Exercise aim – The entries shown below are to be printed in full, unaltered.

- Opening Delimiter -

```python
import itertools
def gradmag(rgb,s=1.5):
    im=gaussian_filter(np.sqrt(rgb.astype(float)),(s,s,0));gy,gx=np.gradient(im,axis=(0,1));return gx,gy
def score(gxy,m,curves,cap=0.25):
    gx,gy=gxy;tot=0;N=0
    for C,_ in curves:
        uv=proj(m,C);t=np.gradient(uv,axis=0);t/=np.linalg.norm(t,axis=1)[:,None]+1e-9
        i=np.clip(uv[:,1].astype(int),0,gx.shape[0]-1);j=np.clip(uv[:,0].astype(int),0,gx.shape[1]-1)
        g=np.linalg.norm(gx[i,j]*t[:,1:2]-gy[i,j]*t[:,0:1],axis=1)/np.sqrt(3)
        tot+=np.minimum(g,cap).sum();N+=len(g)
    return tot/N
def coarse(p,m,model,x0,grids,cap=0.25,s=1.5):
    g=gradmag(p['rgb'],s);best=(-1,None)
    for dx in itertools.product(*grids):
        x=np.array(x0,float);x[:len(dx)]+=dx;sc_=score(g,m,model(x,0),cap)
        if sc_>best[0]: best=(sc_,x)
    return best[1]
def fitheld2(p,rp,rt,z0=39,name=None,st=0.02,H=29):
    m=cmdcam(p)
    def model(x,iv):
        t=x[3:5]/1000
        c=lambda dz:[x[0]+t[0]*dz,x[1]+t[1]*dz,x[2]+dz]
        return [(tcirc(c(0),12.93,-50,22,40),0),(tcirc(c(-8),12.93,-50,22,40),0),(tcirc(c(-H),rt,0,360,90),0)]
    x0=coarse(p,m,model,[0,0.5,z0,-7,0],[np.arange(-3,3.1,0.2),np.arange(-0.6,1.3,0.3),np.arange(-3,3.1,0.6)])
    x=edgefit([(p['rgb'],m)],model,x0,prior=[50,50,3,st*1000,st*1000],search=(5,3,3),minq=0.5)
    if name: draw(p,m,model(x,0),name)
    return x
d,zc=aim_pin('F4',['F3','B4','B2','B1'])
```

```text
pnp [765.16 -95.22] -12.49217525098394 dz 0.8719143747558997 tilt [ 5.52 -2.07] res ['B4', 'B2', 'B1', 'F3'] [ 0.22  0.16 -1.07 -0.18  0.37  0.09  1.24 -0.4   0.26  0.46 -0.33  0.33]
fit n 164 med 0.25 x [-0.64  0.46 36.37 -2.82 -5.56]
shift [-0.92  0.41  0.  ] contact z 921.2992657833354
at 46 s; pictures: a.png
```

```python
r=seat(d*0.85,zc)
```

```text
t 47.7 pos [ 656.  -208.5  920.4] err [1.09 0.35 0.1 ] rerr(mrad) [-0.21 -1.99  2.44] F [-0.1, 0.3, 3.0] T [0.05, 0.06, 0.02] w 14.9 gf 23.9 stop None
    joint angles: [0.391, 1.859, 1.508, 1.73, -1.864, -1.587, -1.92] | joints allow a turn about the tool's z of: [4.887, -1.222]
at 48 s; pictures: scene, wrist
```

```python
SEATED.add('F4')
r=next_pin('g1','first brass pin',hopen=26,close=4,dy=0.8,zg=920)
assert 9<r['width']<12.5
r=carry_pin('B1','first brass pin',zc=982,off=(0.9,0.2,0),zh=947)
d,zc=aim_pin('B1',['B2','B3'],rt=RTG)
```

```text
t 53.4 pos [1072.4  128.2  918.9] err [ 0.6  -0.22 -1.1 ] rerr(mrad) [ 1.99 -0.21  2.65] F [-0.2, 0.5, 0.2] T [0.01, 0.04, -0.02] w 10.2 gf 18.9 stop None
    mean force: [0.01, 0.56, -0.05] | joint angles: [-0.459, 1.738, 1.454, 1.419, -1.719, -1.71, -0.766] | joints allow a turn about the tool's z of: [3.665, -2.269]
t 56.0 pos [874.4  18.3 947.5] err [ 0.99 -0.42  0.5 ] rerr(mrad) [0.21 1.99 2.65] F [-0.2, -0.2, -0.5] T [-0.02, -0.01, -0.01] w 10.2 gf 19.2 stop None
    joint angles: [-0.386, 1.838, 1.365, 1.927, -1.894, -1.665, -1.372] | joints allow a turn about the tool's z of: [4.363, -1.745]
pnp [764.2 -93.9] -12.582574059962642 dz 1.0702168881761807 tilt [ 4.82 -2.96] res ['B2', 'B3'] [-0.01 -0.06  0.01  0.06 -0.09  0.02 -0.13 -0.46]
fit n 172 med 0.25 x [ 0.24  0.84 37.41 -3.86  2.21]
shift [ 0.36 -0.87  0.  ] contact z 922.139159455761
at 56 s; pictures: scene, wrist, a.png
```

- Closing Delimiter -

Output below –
```python
import itertools
def gradmag(rgb,s=1.5):
    im=gaussian_filter(np.sqrt(rgb.astype(float)),(s,s,0));gy,gx=np.gradient(im,axis=(0,1));return gx,gy
def score(gxy,m,curves,cap=0.25):
    gx,gy=gxy;tot=0;N=0
    for C,_ in curves:
        uv=proj(m,C);t=np.gradient(uv,axis=0);t/=np.linalg.norm(t,axis=1)[:,None]+1e-9
        i=np.clip(uv[:,1].astype(int),0,gx.shape[0]-1);j=np.clip(uv[:,0].astype(int),0,gx.shape[1]-1)
        g=np.linalg.norm(gx[i,j]*t[:,1:2]-gy[i,j]*t[:,0:1],axis=1)/np.sqrt(3)
        tot+=np.minimum(g,cap).sum();N+=len(g)
    return tot/N
def coarse(p,m,model,x0,grids,cap=0.25,s=1.5):
    g=gradmag(p['rgb'],s);best=(-1,None)
    for dx in itertools.product(*grids):
        x=np.array(x0,float);x[:len(dx)]+=dx;sc_=score(g,m,model(x,0),cap)
        if sc_>best[0]: best=(sc_,x)
    return best[1]
def fitheld2(p,rp,rt,z0=39,name=None,st=0.02,H=29):
    m=cmdcam(p)
    def model(x,iv):
        t=x[3:5]/1000
        c=lambda dz:[x[0]+t[0]*dz,x[1]+t[1]*dz,x[2]+dz]
        return [(tcirc(c(0),12.93,-50,22,40),0),(tcirc(c(-8),12.93,-50,22,40),0),(tcirc(c(-H),rt,0,360,90),0)]
    x0=coarse(p,m,model,[0,0.5,z0,-7,0],[np.arange(-3,3.1,0.2),np.arange(-0.6,1.3,0.3),np.arange(-3,3.1,0.6)])
    x=edgefit([(p['rgb'],m)],model,x0,prior=[50,50,3,st*1000,st*1000],search=(5,3,3),minq=0.5)
    if name: draw(p,m,model(x,0),name)
    return x
d,zc=aim_pin('F4',['F3','B4','B2','B1'])
```

```text
pnp [765.16 -95.22] -12.49217525098394 dz 0.8719143747558997 tilt [ 5.52 -2.07] res ['B4', 'B2', 'B1', 'F3'] [ 0.22  0.16 -1.07 -0.18  0.37  0.09  1.24 -0.4   0.26  0.46 -0.33  0.33]
fit n 164 med 0.25 x [-0.64  0.46 36.37 -2.82 -5.56]
shift [-0.92  0.41  0.  ] contact z 921.2992657833354
at 46 s; pictures: a.png
```

```python
r=seat(d*0.85,zc)
```

```text
t 47.7 pos [ 656.  -208.5  920.4] err [1.09 0.35 0.1 ] rerr(mrad) [-0.21 -1.99  2.44] F [-0.1, 0.3, 3.0] T [0.05, 0.06, 0.02] w 14.9 gf 23.9 stop None
    joint angles: [0.391, 1.859, 1.508, 1.73, -1.864, -1.587, -1.92] | joints allow a turn about the tool's z of: [4.887, -1.222]
at 48 s; pictures: scene, wrist
```

```python
SEATED.add('F4')
r=next_pin('g1','first brass pin',hopen=26,close=4,dy=0.8,zg=920)
assert 9<r['width']<12.5
r=carry_pin('B1','first brass pin',zc=982,off=(0.9,0.2,0),zh=947)
d,zc=aim_pin('B1',['B2','B3'],rt=RTG)
```

```text
t 53.4 pos [1072.4  128.2  918.9] err [ 0.6  -0.22 -1.1 ] rerr(mrad) [ 1.99 -0.21  2.65] F [-0.2, 0.5, 0.2] T [0.01, 0.04, -0.02] w 10.2 gf 18.9 stop None
    mean force: [0.01, 0.56, -0.05] | joint angles: [-0.459, 1.738, 1.454, 1.419, -1.719, -1.71, -0.766] | joints allow a turn about the tool's z of: [3.665, -2.269]
t 56.0 pos [874.4  18.3 947.5] err [ 0.99 -0.42  0.5 ] rerr(mrad) [0.21 1.99 2.65] F [-0.2, -0.2, -0.5] T [-0.02, -0.01, -0.01] w 10.2 gf 19.2 stop None
    joint angles: [-0.386, 1.838, 1.365, 1.927, -1.894, -1.665, -1.372] | joints allow a turn about the tool's z of: [4.363, -1.745]
pnp [764.2 -93.9] -12.582574059962642 dz 1.0702168881761807 tilt [ 4.82 -2.96] res ['B2', 'B3'] [-0.01 -0.06  0.01  0.06 -0.09  0.02 -0.13 -0.46]
fit n 172 med 0.25 x [ 0.24  0.84 37.41 -3.86  2.21]
shift [ 0.36 -0.87  0.  ] contact z 922.139159455761
at 56 s; pictures: scene, wrist, a.png
```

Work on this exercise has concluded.